While investigating the molecular basis of the cognitive decline that follows cranial radiation as adjuvant treatment of primary brain tumors in humans, Monje et al. first observed that experimental cranial irradiation significantly altered neurogenesis in the rat DG. The irradiation-disrupted stem cell niche had a remarkable decrease of blood vessel-associated clusters of proliferative neural progenitors as well as a significant increase of activated microglia. This microglial phenotype led to the hypothesis that inflammation may perturb the endogenous stem cell compartment and, ultimately, neurogenesis.2 The same authors developed a model of lipopolysaccharide (LPs)-induced inflammation characterized by a significant impairment of hippocampal neurogenesis mediated by activated microglia releasing interleukin-6 in the DG.3 Striking restoration of DG neurogenesis was achieved by either decreasing microglial activation with the non-selective inhibitor of cyclooxygenase (COX)-1 and COX-2 indomethacin3 or with metabolites/chaperones that protect mitochondrial function.4

Following these first reports, we showed that in chronic experimental autoimmune encephalomyelitis (EAE), persistent CNS inflammation impaired the proliferative and migratory properties of SVZ-resident stem cells, leading to significant accumulation of non-migratory neuroblasts within the SVZ.5 However, when challenged within a relapsing-remitting EAE model, the SVZ stem cell compartment underwent significant acute increase of proliferation, migration and oligodendrogenic potential. This was lost along with progression towards more chronic disease stages. Interestingly, activated microglial cells were found closely associated with CNS stem and progenitor cells in the dysfunctional EAE SVZ, and delayed (i.e., started 20 days after immunization) treatment with the microglial modulator minocycline reduced the number of microglia while increasing the proliferation in the SVZ.6

These data indicate that adult neural stem cell physiology is greatly influenced by the cross-talk between the immune system and the CNS, and suggest that both states of persistent, hyper- or underactivation (e.g., under immune deficiencies) of the immune system may lead to dysfunction of the CNS stem cell compartments.

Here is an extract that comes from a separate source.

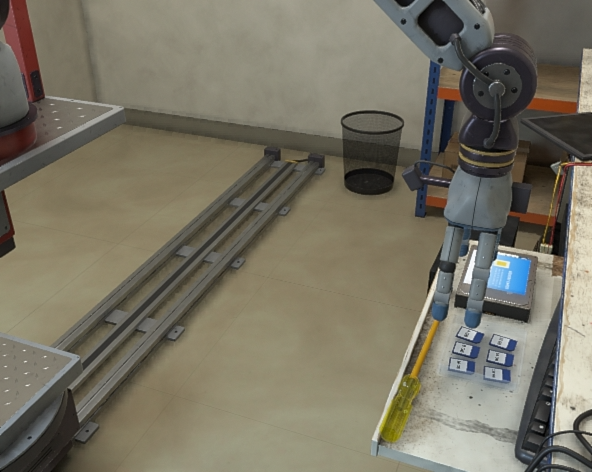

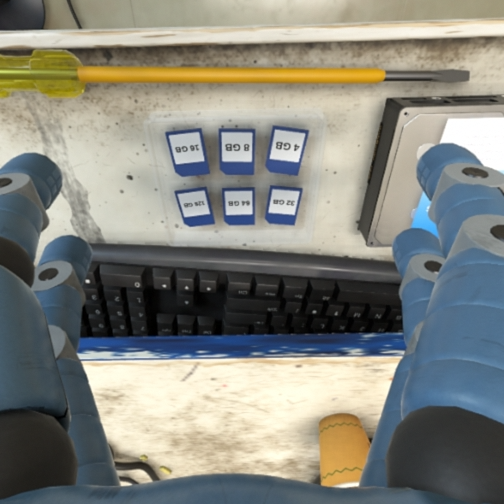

Beyond the holistic (but true) view that soluble factors released by immune cells greatly affect stem cells, there is also parallel evidence that CNS stem cells express functional immune-like molecules, such as cell adhesion molecules, chemokine receptors and Toll-like receptors (TLRs), that enable them to interact with the inflamed CNS microenvironment. Interestingly, TLR2 and 4 also orchestrate proliferation and differentiation of CNS stem cells, with TLR2 being a positive regulator of neurogenesis only and TLR4 acting as a negative regulator of both proliferation and neurogenesis.7

COX-1 is another very interesting candidate to study when looking at neuro-immune interactions at prototypical CNS stem cell niches. A previous study from Bosetti and colleagues investigated the critical role of COX-1 in the neuroinflammatory response to intracerebroventricular LPs and established that either gene ablation or pharmacological inhibition of COX-1 significantly reduced microglial activation, release of pro-inflammatory and oxidative stress mediators as well as blood-brain barrier disruption and recruitment of peripheral leukocytes.8

In a previous issue of Cell Cycle, Russo and colleagues revealed a role of COX-1 in the impairment of hippocampal neurogenesis and proliferation following LPs-induced inflammation. The authors showed that LPs reduces progenitor proliferation and neurogenesis in wild-type but not in COX-1−/− mice, pointing to an essential role for COX-1 in propagating the inflammatory response and modulating the neurogenic niche.9 Hence, COX-1 emerges as a potential therapeutic target in inflammatory neurodegenerative diseases. Intriguingly, the epidemiological data indicating that non-steroidal anti-inflammatory drugs (NSAIDs) can affect the pathophysiology of major inflammation-driven neurodegenerative diseases, such as Alzheimer disease and multiple sclerosis, indirectly suggest that some of their protective effects may be related to COX-1 inhibition.8 Further investigations will be required to elucidate the downstream effectors of this modulation of neurogenesis and how neuro-inflammation relates to the pathophysiology of neurodegenerative diseases.